Putting two and two together
Problem
Two equilateral triangles can be put together in one way only, if they must touch all along a side:
These isosceles triangles of the same area can be put together in more than one way.
Remember that reflection can be used as well as rotation when finding the ways.
Can you find any other ways?
You could cut out triangles from these sheets.
These triangles are half of the above equilateral and isosceles triangles:
In how many ways do you think two of these can be put together using, reflection as well as rotation, if same-sized sides must touch the full length of the side?
Can you give any reasons for this?
You could cut some of your other triangles in half to test out your prediction.

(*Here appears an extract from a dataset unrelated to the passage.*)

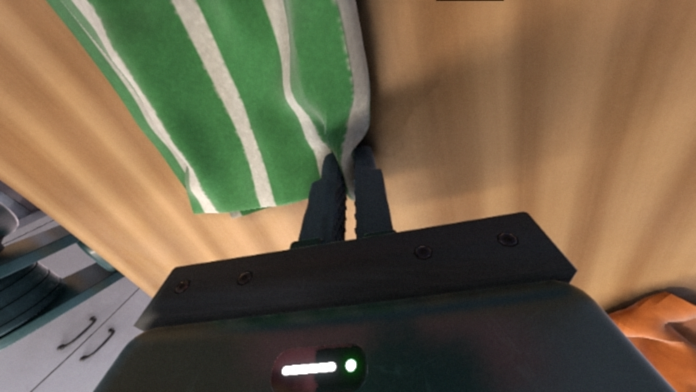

Can you find a triangle such that two identical copies of it can be put together in more ways keeping to the rule that same-sized sides must touch the full length of the side?
Getting Started
You might find it helpful to have lots of triangles cut out so you can try out your ideas. You could print off these sheets, or use the interactivity to work on the green triangle part of the problem.
Remember you can only join sides that are the same length, so which sides will join to which?
Once you have joined two sides, can you join the same sides in any other ways?
How will you record the shapes you have made?
Student Solutions
Caroline from St Jude's C of E School said that she found one more way to put the green (isosceles) triangles together. She sent this picture of all three ways:
Sally says thereis one more way than this, as because we are not allowing reflection of the triangles themselves, then we could make the longer shape again, but the other way round, so the down pointing triangle was to the right of the up pointing triangle.
Caroline then goes on to suggest:
The half equilateral and isosceles triangles can be joined in three ways, because the triangles have three different length sides.Francesca noticed:
The two blue triangles are the same, just reflected of each other. They are scalene because all their angles and sides are different lengths. They are also Right Angled Triangles.
So if there are three different edge lengths, and then also two ways of rotating the other triangle to place it there are 6 ways like in my picture.
Great! Why not now explore putting the yellow, blue and green triangles all together. Watch out for different edge lengths!
If anyone has any further ideas, please do get in touch with us.
Teachers' Resources
Why do this problem?
It is essential to have cut-out triangles available for the children to manipulate while working on this problem. You can print off these sheets, if possible on coloured card.